Bitcoin drops below $20,000 as crypto selloff quickens
LONDON — The price of bitcoin fell below $20,000 on Saturday, for the first time since late 2020, in a fresh sign that the selloff in cryptocurrencies is deepening.
Bitcoin, the most popular cryptocurrency, fell below the psychologically important threshold, dropping by as much as 9% to less than $19,000 and hovering around that mark, according to the cryptocurrency news site CoinDesk.
The last time bitcoin was at that level was in November 2020, when it was on its way up to its all-time high of nearly $69,000, according to CoinDesk. Many in the industry had believed it would not fall below $20,000.
Bitcoin has lost more than 70% of its value since reaching that peak.
Ethereum, another widely followed cryptocurrency that has been sliding in recent weeks, took a similar tumble Saturday.
It’s the latest sign of turmoil in the cryptocurrency industry amid wider turbulence in financial markets. Investors are selling off riskier assets because central banks are raising interest rates to combat quickening inflation.
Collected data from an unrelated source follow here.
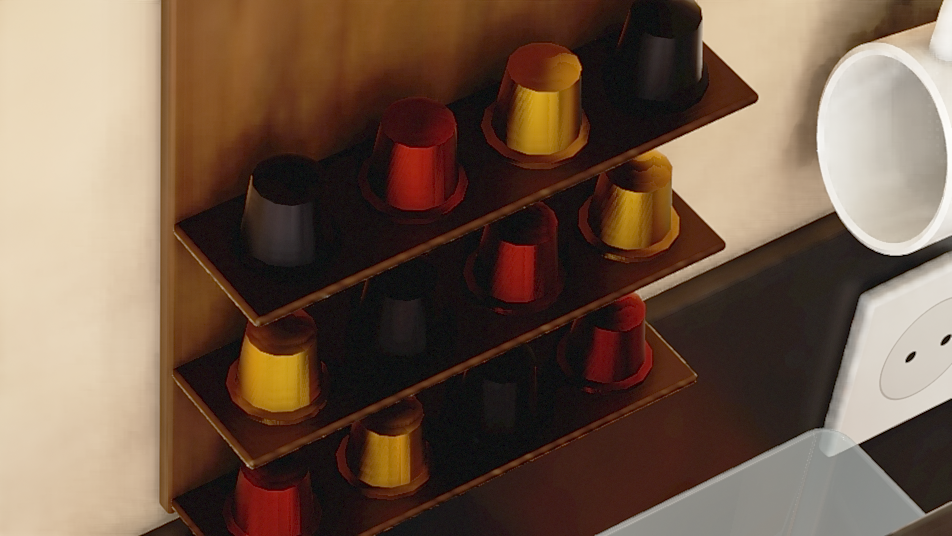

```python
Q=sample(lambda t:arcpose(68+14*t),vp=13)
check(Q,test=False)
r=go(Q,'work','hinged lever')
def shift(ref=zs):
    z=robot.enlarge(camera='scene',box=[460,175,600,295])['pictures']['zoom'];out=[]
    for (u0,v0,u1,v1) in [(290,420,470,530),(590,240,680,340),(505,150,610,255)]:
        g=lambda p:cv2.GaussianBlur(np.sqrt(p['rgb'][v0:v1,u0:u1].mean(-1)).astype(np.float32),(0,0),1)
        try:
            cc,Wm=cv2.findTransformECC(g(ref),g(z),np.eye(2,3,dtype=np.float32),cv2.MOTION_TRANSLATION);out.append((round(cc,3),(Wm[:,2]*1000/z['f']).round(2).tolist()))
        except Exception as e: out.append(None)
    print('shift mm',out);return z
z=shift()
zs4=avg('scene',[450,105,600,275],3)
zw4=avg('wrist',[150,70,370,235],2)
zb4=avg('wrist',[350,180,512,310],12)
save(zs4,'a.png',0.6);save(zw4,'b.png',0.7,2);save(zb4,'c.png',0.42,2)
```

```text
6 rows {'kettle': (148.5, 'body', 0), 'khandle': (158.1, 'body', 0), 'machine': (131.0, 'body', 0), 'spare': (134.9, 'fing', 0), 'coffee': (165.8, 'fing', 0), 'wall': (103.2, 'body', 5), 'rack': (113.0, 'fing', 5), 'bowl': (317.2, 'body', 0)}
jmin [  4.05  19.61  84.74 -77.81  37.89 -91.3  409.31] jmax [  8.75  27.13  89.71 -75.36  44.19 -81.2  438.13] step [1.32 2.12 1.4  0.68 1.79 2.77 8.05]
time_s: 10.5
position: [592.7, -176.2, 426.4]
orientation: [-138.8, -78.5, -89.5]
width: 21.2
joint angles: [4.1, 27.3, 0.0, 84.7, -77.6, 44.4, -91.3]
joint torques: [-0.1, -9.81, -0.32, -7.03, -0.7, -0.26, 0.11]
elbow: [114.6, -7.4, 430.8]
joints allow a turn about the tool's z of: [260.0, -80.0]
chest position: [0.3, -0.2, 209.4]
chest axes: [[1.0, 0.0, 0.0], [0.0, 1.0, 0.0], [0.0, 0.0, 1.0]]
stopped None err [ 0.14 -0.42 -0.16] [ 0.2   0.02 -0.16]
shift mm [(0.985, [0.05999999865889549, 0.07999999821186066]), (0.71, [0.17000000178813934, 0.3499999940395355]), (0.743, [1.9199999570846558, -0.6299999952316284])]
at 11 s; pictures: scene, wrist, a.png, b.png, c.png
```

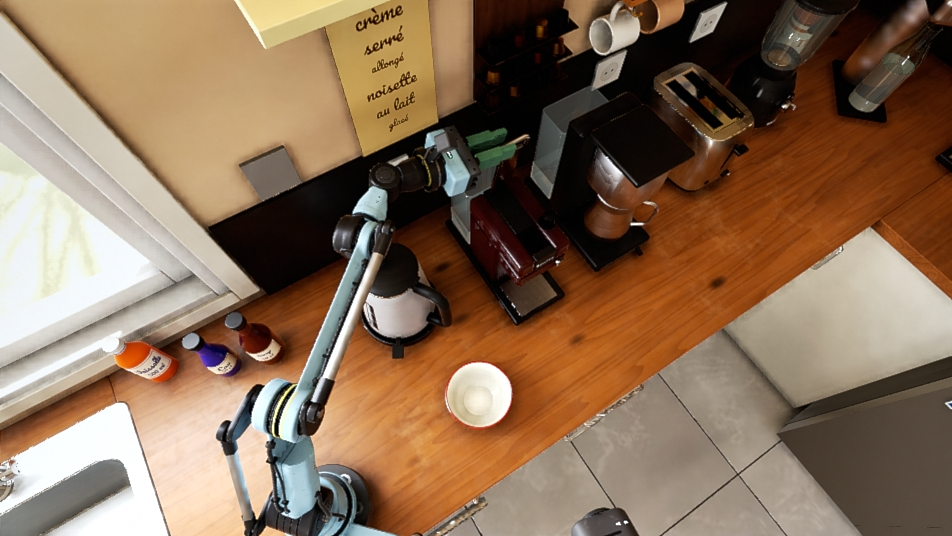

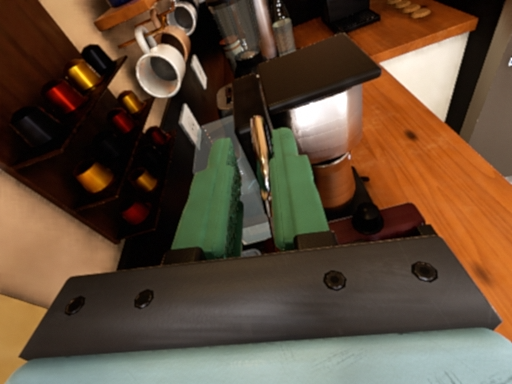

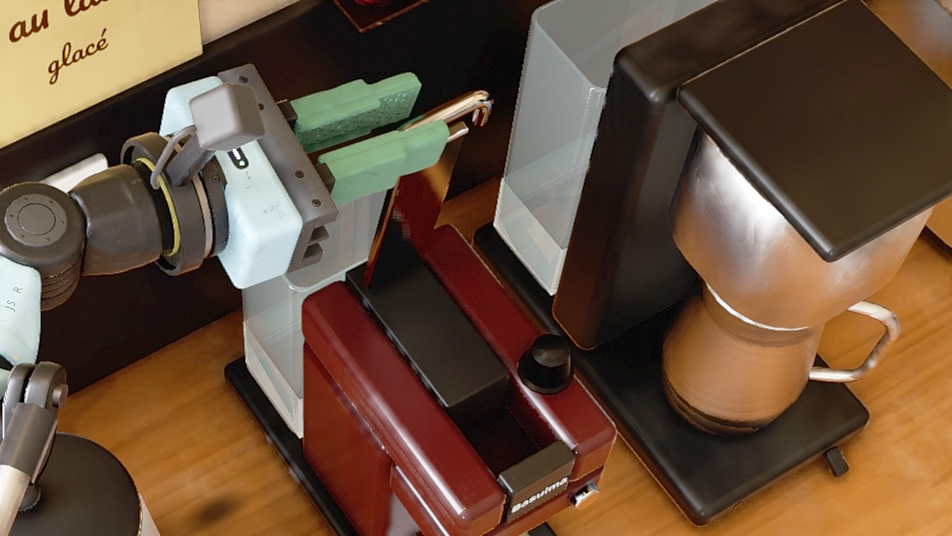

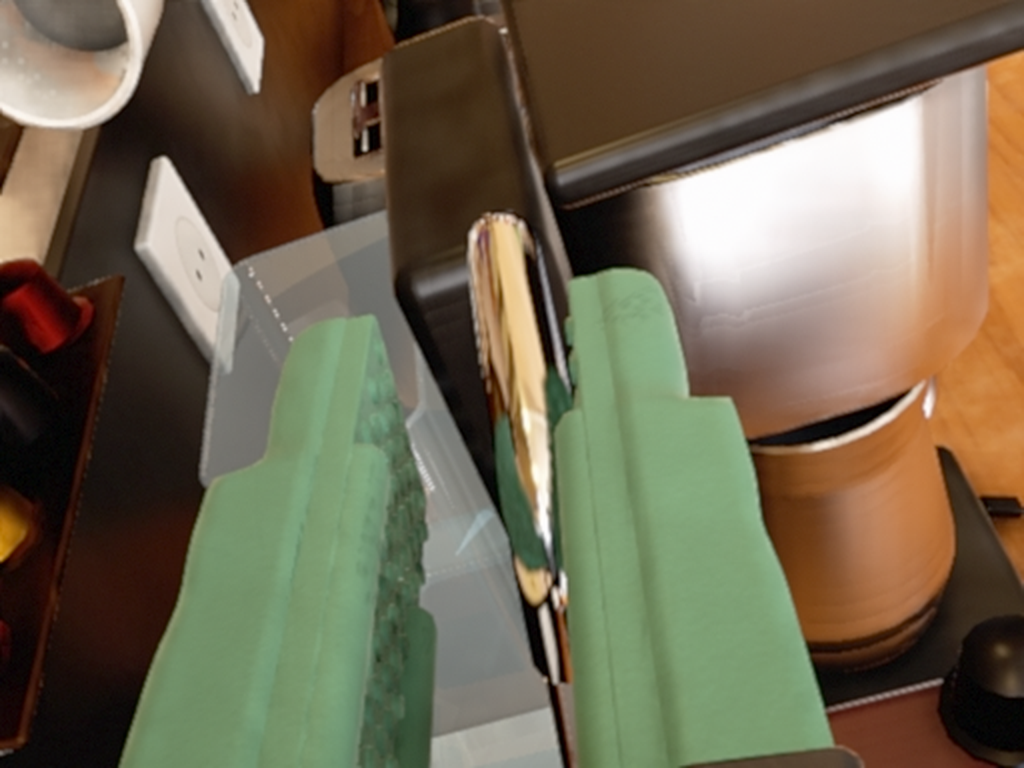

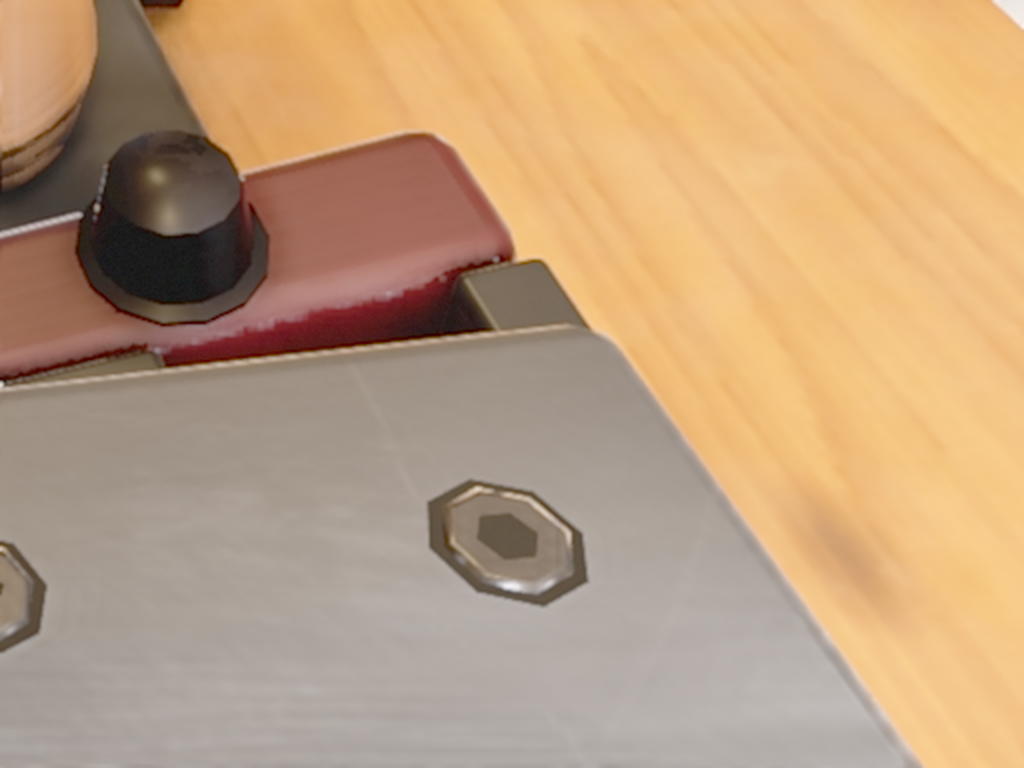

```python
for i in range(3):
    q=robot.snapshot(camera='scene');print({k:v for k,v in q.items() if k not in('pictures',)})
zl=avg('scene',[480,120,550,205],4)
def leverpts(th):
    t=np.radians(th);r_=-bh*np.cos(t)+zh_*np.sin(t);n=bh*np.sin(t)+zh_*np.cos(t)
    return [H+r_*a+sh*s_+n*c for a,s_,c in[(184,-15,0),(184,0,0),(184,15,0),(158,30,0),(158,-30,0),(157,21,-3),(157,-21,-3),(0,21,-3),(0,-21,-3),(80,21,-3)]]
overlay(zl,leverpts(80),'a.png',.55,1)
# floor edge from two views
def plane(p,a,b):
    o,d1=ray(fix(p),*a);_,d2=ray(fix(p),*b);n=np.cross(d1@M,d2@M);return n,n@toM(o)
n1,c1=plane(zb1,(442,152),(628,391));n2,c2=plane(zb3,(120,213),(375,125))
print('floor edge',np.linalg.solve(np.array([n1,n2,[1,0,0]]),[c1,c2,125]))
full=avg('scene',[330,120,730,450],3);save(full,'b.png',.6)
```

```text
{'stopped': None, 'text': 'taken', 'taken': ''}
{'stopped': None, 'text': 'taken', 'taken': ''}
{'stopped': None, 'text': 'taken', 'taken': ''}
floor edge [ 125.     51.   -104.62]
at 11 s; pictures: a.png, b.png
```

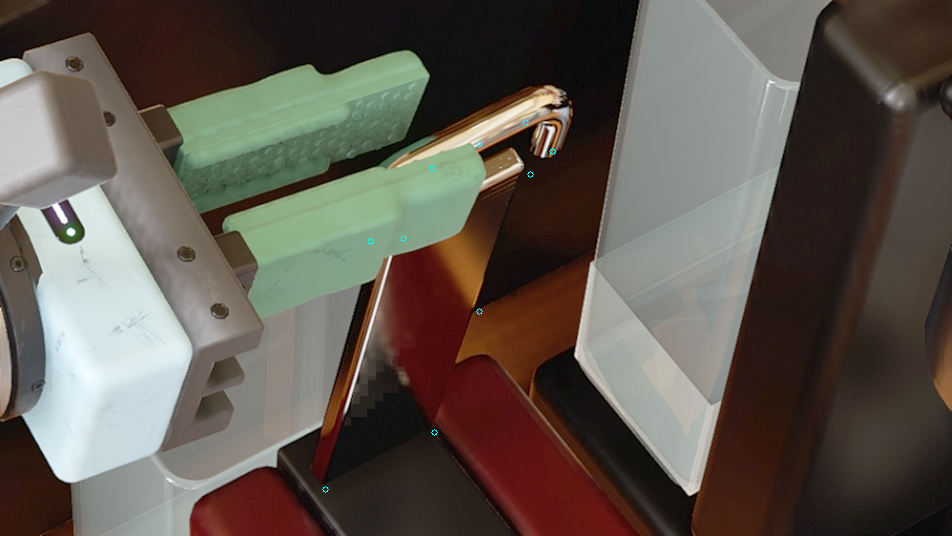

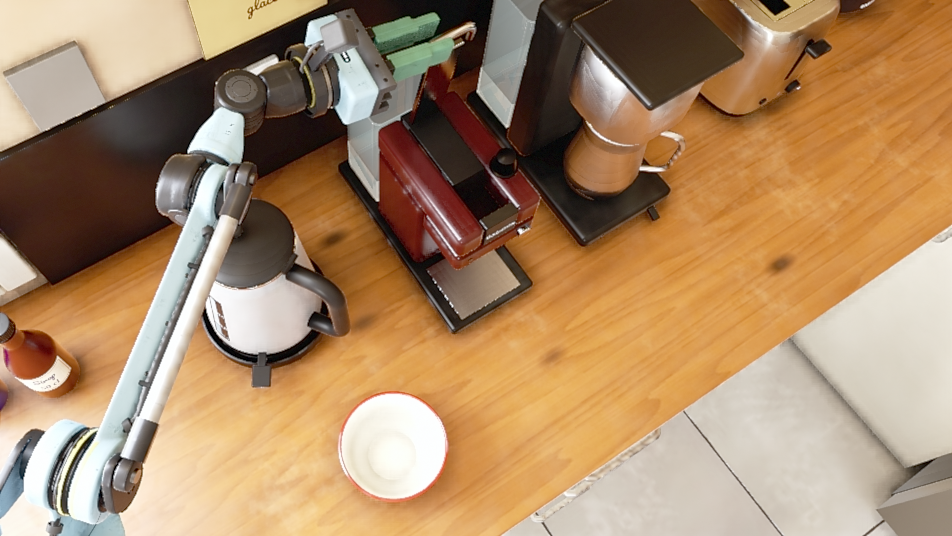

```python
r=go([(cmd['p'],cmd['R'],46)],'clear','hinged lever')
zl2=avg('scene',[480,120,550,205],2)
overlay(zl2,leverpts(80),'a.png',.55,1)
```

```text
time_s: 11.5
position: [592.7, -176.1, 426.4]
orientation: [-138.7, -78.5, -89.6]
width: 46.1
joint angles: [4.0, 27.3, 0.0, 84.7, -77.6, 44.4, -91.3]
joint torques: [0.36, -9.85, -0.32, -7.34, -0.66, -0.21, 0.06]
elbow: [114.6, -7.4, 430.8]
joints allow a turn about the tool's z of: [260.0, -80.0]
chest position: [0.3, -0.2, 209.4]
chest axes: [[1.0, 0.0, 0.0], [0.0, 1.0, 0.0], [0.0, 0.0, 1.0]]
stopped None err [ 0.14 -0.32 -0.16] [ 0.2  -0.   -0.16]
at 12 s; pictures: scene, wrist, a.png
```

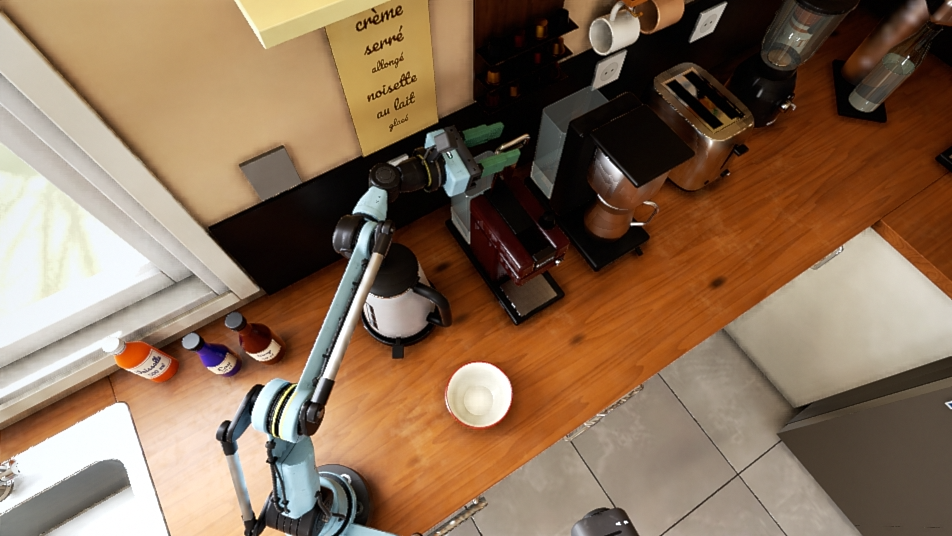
The overall market value of cryptocurrency assets has fallen from $3 trillion to less than $1 trillion, according to coinmarketcap.com, a company that tracks crypto prices.
Bored Ape heists. Feds seizing stolen Ethereum. NFT insider trading. The crypto crime wave is real and it’s gotten worse.
A spate of crypto meltdowns has erased tens of billions of dollars of value from the currencies and sparked urgent calls to regulate the freewheeling industry. Last week, bipartisan legislation was introduced in the U.S. Senate to regulate the digital assets. The crypto industry has also upped its lobbying efforts — flooding $20 million into congressional races this year for the first time, according to records and interviews.
Cesare Fracassi, a finance professor at the University of Texas at Austin who leads the school’s Blockchain Initiative, believes bitcoin’s fall to below
the psychological threshold isn’t a big deal. Instead, he said, the focus should be on recent news from lending platforms.
Cryptocurrency lending platform Celsius Network this month said it was pausing all withdrawals and transfers, with no sign of when it would give its 1.7 million customers access to their funds.
“There is a lot of turbulence in the market,” Fracassi said. “And the reason why prices are going down is because there is a lot of concern the sector is overleveraged.”
The cryptocurrency exchange platform Coinbase announced Tuesday that it had laid off about 18% of its workforce; Brian Armstrong, the company’s chief executive and co-founder, placed blame on a coming “crypto winter.”
Stablecoin Terra imploded last month, losing tens of billions of dollars in value in a matter of hours.
Crypto had permeated popular culture before its recent tumble, with many Super Bowl ads touting the digital assets, and celebrities promoting them on social media.